少し未来の社会が何を求めているのか、という問いは、私はもとより社員全員が考え続けている課題です。経営者として感じるのは、リーダーは、アクセルを踏み込む時も、常に細かいところまで目を配ることも必要だということ。その目的は全体のバランスをとることなのです。

工事の遅延、予算の不足が生じても、会社全体で見たときに成長していればいいのです。この大きな目標とゴールを決めて、判断をすることが経営者の仕事です。加えて、最初から完璧を目指さず、確実にやり遂げるという指針作りも大切です。

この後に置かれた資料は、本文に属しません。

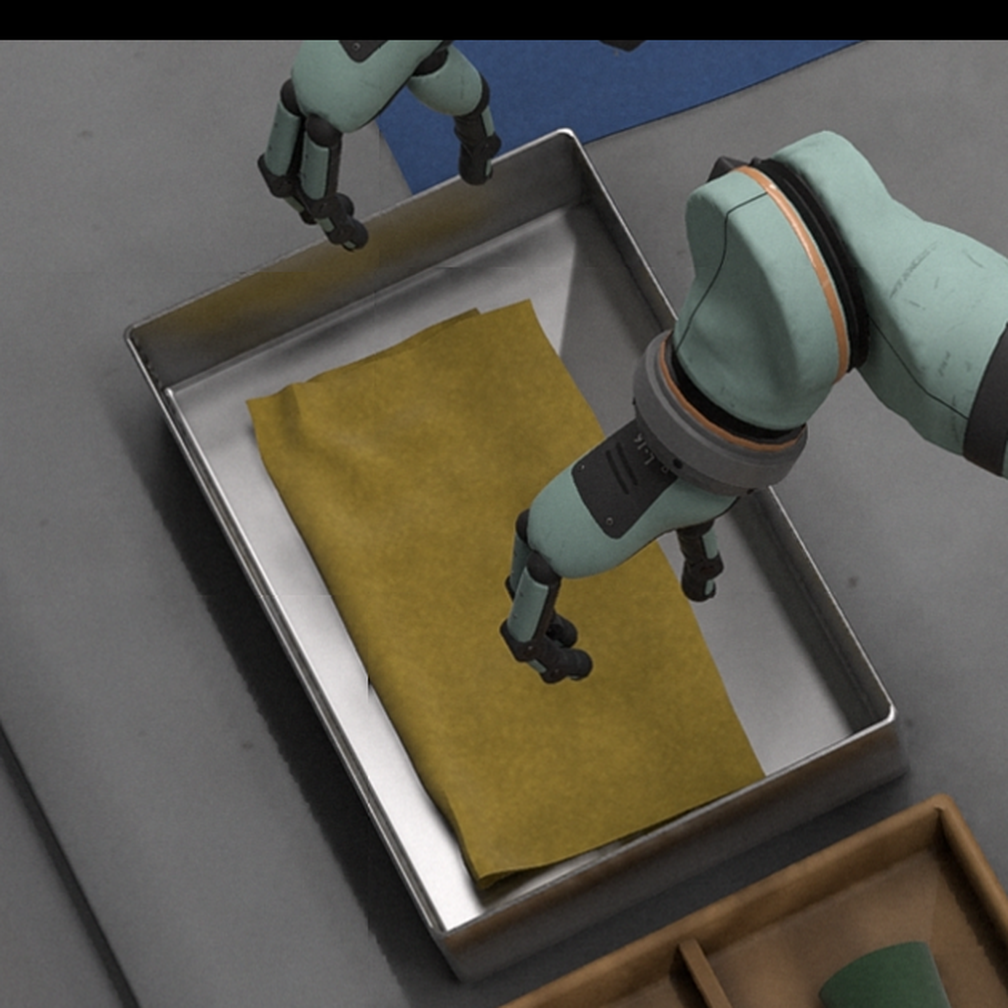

2025年秋に開業予定の、『1 Hotel Tokyo』エントランスイメージ。現在、この施工が急ピッチで進んでいる。
2025年秋に開業予定の、『1 Hotel Tokyo』エントランスイメージ。現在、この施工が急ピッチで進んでいる。

「日本の経営者は男性が多いので、明るい色の服を着るようにしています」(伊達美和子さん)

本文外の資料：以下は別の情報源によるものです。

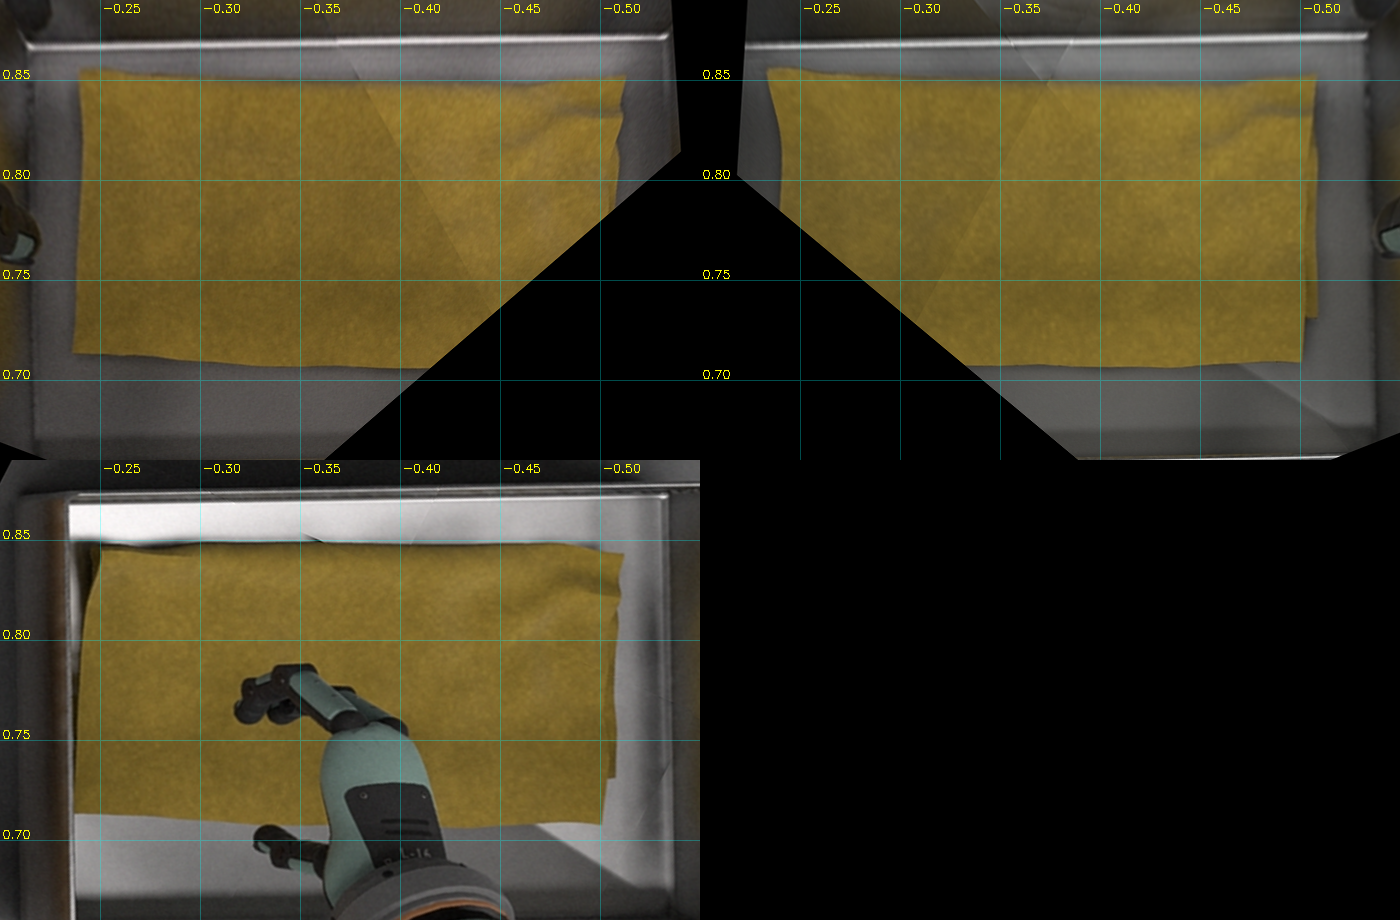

――会社の象徴であるのも、また経営者です。森トラストを率いる伊達さんがファッションで心がけていることはありますか? 
表に出る時は、明るい色を着るようにしています。日本の経営者は男性が多いので、暗めの色では埋没してしまいますので。
取材の時は、その媒体の読者の方になじむ服装にしております。ビジネス誌、ファッション誌、海外の雑誌など、目的に合わせて変えるようにしていますが、黒、白、ベージュが基調になることが多いですね。
ヘアスタイルは決まったサロンに行き、ロングヘアを維持しています。学生時代からこのスタイルで、ほとんど変えたことがないのです。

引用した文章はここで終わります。